C) The cardiovascular system
  1. Thyroid hormone increases the number and affinity of B-adrenergic receptors in the heart: it also increases its sensitivity to catecholamines. (catecholamines increase all properties of the heart).
  2. Increased metabolism in the tissues causes more rapid utilization of oxygen and causes greater metabolic end products to be released from the tissues, These effects cause vasodilatation, thus increasing the rate of blood flow in the skin for heat elimination.
  3. Increase blood flow leads to increase venous return leading to an increase in cardiac output so the systolic blood pressure rises. but vasodilatation causes a decrease in diastolic blood pressure thus, pulse pressure is increased.
D) On respiration:

Thyroid hormone increases respiration due to an increased rate of metabolism which increases the utilization of oxygen and the formation of carbon dioxide.

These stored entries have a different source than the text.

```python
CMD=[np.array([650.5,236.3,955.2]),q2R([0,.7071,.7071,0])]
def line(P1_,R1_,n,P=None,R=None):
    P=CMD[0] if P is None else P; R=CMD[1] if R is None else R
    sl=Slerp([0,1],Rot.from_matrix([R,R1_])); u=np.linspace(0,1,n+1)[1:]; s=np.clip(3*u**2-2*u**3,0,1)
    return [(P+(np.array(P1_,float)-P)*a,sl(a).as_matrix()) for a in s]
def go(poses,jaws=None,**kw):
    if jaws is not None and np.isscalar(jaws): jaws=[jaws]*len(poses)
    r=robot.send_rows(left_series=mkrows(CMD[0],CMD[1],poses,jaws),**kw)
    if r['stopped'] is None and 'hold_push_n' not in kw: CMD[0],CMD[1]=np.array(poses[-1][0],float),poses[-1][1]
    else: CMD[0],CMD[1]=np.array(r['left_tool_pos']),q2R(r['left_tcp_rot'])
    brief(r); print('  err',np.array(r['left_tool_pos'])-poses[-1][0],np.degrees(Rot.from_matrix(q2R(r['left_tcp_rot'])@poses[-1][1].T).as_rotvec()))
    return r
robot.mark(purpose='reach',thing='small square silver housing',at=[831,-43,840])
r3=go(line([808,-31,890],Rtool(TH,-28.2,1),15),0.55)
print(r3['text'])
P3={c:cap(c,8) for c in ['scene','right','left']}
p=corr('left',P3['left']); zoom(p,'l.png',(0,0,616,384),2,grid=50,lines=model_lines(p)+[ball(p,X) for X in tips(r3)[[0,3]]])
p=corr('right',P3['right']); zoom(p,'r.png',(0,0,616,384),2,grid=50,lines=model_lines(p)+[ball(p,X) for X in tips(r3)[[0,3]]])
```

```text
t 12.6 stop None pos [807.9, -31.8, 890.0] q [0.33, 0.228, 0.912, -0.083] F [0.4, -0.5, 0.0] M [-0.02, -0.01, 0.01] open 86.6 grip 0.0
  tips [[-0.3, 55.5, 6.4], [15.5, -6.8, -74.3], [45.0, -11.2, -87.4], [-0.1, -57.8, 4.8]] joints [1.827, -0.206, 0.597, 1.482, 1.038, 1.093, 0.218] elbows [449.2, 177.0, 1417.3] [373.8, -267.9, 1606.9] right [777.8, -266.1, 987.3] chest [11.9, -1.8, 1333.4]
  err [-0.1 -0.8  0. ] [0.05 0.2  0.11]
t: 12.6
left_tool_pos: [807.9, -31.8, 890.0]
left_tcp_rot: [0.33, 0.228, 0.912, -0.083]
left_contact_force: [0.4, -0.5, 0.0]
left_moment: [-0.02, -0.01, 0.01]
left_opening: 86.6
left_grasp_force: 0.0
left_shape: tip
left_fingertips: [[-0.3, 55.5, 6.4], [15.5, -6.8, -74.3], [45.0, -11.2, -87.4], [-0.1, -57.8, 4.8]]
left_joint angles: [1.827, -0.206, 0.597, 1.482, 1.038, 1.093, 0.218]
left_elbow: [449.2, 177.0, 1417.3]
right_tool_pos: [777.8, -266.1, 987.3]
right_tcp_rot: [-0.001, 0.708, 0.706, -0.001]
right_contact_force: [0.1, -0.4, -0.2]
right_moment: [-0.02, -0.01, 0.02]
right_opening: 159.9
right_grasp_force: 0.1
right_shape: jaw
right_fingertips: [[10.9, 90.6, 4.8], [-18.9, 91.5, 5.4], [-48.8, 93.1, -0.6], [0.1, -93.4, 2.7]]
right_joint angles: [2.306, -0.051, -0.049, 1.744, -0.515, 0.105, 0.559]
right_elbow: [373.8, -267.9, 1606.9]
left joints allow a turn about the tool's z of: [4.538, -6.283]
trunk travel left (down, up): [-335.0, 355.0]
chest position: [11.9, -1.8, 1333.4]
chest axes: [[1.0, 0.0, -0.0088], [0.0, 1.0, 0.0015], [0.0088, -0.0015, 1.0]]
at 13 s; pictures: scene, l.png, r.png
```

Also, it helps dissociation of O2 from heamoglobin by increasing the amount of 2.3  diphosphoglyceride (DPG) in the RBCs.

E) On the GIT

They increase the rate of secretion of the digestive juice and motility. This leads to increase appetite and food intake.

F) On sexual functions

For a normal sexual function to act thyroid hormone secretion needs to be approximately normal. Thyroid hormones are essential for normal menstrual cycles and fertility. They increase milk secretion in lactating women.